Furthermore, the facts show that Richard Afflerbach and the defendant were employed by a Pennsylvania company and that their employment contracts were entered into in Pennsylvania. (Defendant's Supplemental Memorandum of Law, Exhibit A, Requests for Admissions, 4-8). Thus, both the employment relationship and the relationship between the parties is centered in Pennsylvania. "Where [the parties] live and were hired in a state that bars recovery from a negligent fellow employee, the plaintiff has no reasonable basis for expecting to recover, and the defendant has no reason to expect that he maybe liable." (Citation omitted.) Fox v. Sharlow, 41 Conn. Sup. 391,396, 579 A.2d 603 (1990, Hammer, J.). The state with the most significant relationship is Pennsylvania, and, therefore, the rights and liabilities of the parties should be determined under Pennsylvania law.
Pennsylvania Law
The defendant asserts that he is entitled to summary judgment since the present action is barred by Pennsylvania's Workmen's Compensation Act. Section 205 of the Pennsylvania Workmen's Compensation Act, 77 Pa. Stat. Ann. 72, provides that "[i]f disability or death is compensable under this act, a person shall not be liable to anyone at common law or otherwise on account of such disability or death for any act or omission occurring while such person was in the same employ as the person disabled or killed, except for intentional wrong." (Emphasis added.) 77 Pa. Stat. Ann. 72. Section 205 provides immunity to a fellow-employee in negligence actions.
In opposition, however, the plaintiffs assert that the CT Page 9687 Pennsylvania courts have carved out an exception to fellow-employee immunity for automobile negligence actions.

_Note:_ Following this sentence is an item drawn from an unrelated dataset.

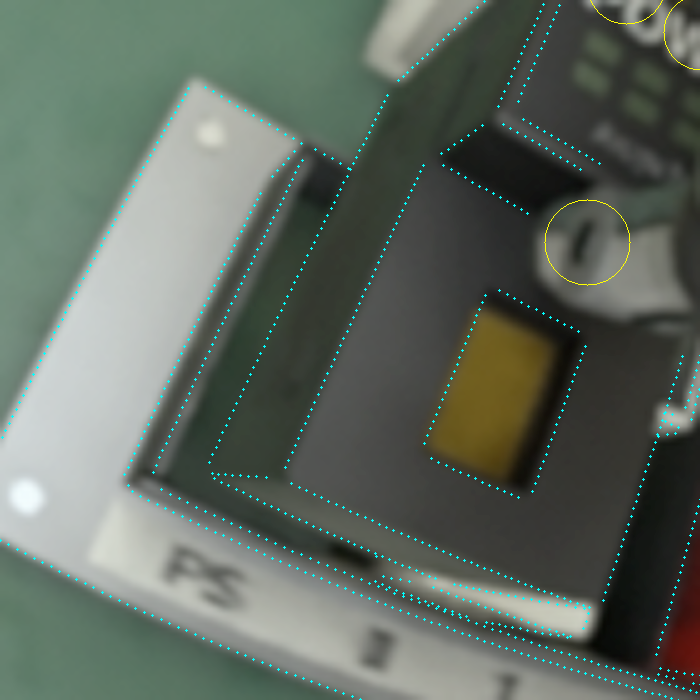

In support of their argument, the plaintiffs rely on Ducjai v. Dennis, Superior Court, No. 02042 Philadelphia 1992.1 In Ducjai, supra, the plaintiff was a passenger in an automobile owned and operated by the defendant, a fellow-employee. Id., 1. The defendant's vehicle collided with another vehicle resulting in injury to the plaintiff. Id. Thereafter, the plaintiff filed a negligence action against the defendant. Id.
In Ducjai, the defendant filed a motion for summary judgment on the ground that he was immune from liability under Pennsylvania's Workmen's Compensation Act, which was granted by the trial court. Id. The appellate court, however, reversed the trial court. The appellate court reasoned that since Pennsylvania's Motor Vehicle Financial Responsibility Act provided that "[t]he coverages required by this subchapter shall not be made subject to an exclusion . . . because of any worker's compensation benefits . . ."; id., 3; "the law does not say with certainty that [the defendant] is entitled to judgment as a matter of law." Id., 4.
The defendant in the instant case suggests that since "the Ducjai court cites no authority for its conclusion and . . . [an] en banc hearing is scheduled to be heard in October of 1993 . . ., this court should be very hesitant to rely on the decision" in Ducjai. Until the decision is overturned, a Pennsylvania court would be bound by the Ducjai court's decision. This court follows Ducjai. Therefore, this court cannot say as a matter of law that the defendant is entitled to summary judgment. Accordingly, the defendant's motion for summary judgment is denied.